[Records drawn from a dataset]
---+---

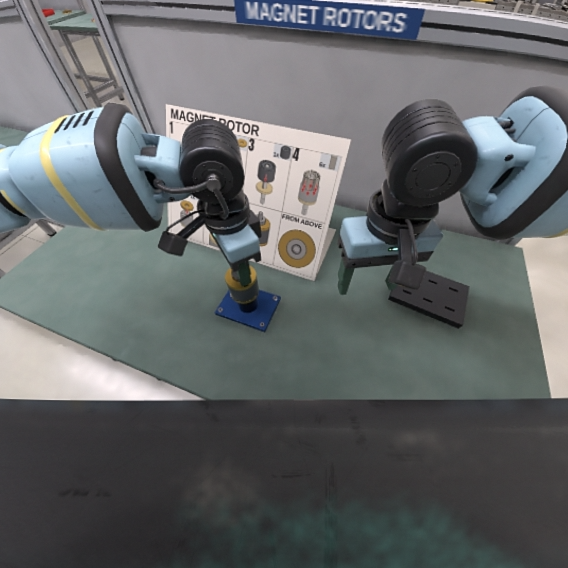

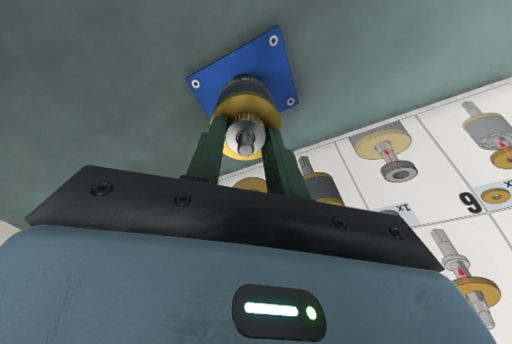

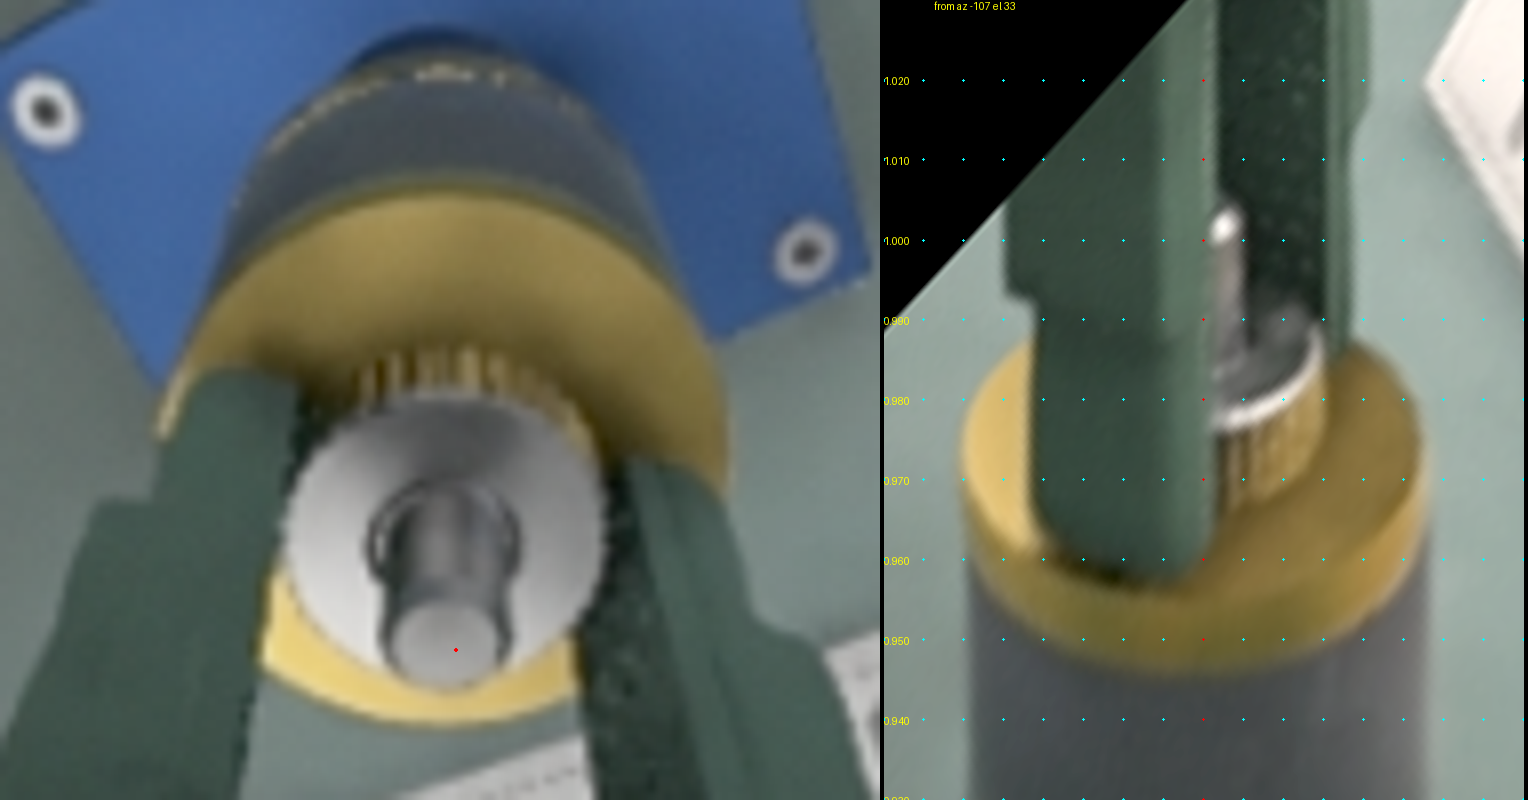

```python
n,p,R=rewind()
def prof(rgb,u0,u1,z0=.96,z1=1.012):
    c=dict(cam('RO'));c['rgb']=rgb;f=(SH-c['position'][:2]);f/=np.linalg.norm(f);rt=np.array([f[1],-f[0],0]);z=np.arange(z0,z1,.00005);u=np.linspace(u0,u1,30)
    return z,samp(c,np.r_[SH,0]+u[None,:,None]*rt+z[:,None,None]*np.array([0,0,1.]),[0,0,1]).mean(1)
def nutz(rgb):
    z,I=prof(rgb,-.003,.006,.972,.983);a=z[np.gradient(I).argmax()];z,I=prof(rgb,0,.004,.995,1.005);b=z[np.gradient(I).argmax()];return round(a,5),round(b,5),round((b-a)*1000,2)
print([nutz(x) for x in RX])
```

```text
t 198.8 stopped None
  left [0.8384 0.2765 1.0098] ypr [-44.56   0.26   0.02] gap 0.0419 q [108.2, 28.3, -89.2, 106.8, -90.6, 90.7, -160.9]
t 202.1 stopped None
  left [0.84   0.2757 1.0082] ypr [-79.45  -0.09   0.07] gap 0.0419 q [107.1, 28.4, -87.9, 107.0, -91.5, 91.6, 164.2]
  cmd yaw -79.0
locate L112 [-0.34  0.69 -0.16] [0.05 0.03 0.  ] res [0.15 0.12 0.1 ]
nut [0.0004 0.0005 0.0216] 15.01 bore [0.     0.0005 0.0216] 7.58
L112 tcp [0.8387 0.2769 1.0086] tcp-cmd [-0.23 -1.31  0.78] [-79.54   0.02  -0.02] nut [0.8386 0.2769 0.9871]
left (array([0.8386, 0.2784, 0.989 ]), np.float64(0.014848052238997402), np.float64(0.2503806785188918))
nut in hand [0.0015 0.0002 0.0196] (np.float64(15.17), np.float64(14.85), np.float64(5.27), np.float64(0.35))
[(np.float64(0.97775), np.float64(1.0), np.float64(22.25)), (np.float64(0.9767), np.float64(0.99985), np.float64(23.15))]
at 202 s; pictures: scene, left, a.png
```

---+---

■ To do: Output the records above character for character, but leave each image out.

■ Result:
```python
n,p,R=rewind()
def prof(rgb,u0,u1,z0=.96,z1=1.012):
    c=dict(cam('RO'));c['rgb']=rgb;f=(SH-c['position'][:2]);f/=np.linalg.norm(f);rt=np.array([f[1],-f[0],0]);z=np.arange(z0,z1,.00005);u=np.linspace(u0,u1,30)
    return z,samp(c,np.r_[SH,0]+u[None,:,None]*rt+z[:,None,None]*np.array([0,0,1.]),[0,0,1]).mean(1)
def nutz(rgb):
    z,I=prof(rgb,-.003,.006,.972,.983);a=z[np.gradient(I).argmax()];z,I=prof(rgb,0,.004,.995,1.005);b=z[np.gradient(I).argmax()];return round(a,5),round(b,5),round((b-a)*1000,2)
print([nutz(x) for x in RX])
```

```text
t 198.8 stopped None
  left [0.8384 0.2765 1.0098] ypr [-44.56   0.26   0.02] gap 0.0419 q [108.2, 28.3, -89.2, 106.8, -90.6, 90.7, -160.9]
t 202.1 stopped None
  left [0.84   0.2757 1.0082] ypr [-79.45  -0.09   0.07] gap 0.0419 q [107.1, 28.4, -87.9, 107.0, -91.5, 91.6, 164.2]
  cmd yaw -79.0
locate L112 [-0.34  0.69 -0.16] [0.05 0.03 0.  ] res [0.15 0.12 0.1 ]
nut [0.0004 0.0005 0.0216] 15.01 bore [0.     0.0005 0.0216] 7.58
L112 tcp [0.8387 0.2769 1.0086] tcp-cmd [-0.23 -1.31  0.78] [-79.54   0.02  -0.02] nut [0.8386 0.2769 0.9871]
left (array([0.8386, 0.2784, 0.989 ]), np.float64(0.014848052238997402), np.float64(0.2503806785188918))
nut in hand [0.0015 0.0002 0.0196] (np.float64(15.17), np.float64(14.85), np.float64(5.27), np.float64(0.35))
[(np.float64(0.97775), np.float64(1.0), np.float64(22.25)), (np.float64(0.9767), np.float64(0.99985), np.float64(23.15))]
at 202 s; pictures: scene, left, a.png
```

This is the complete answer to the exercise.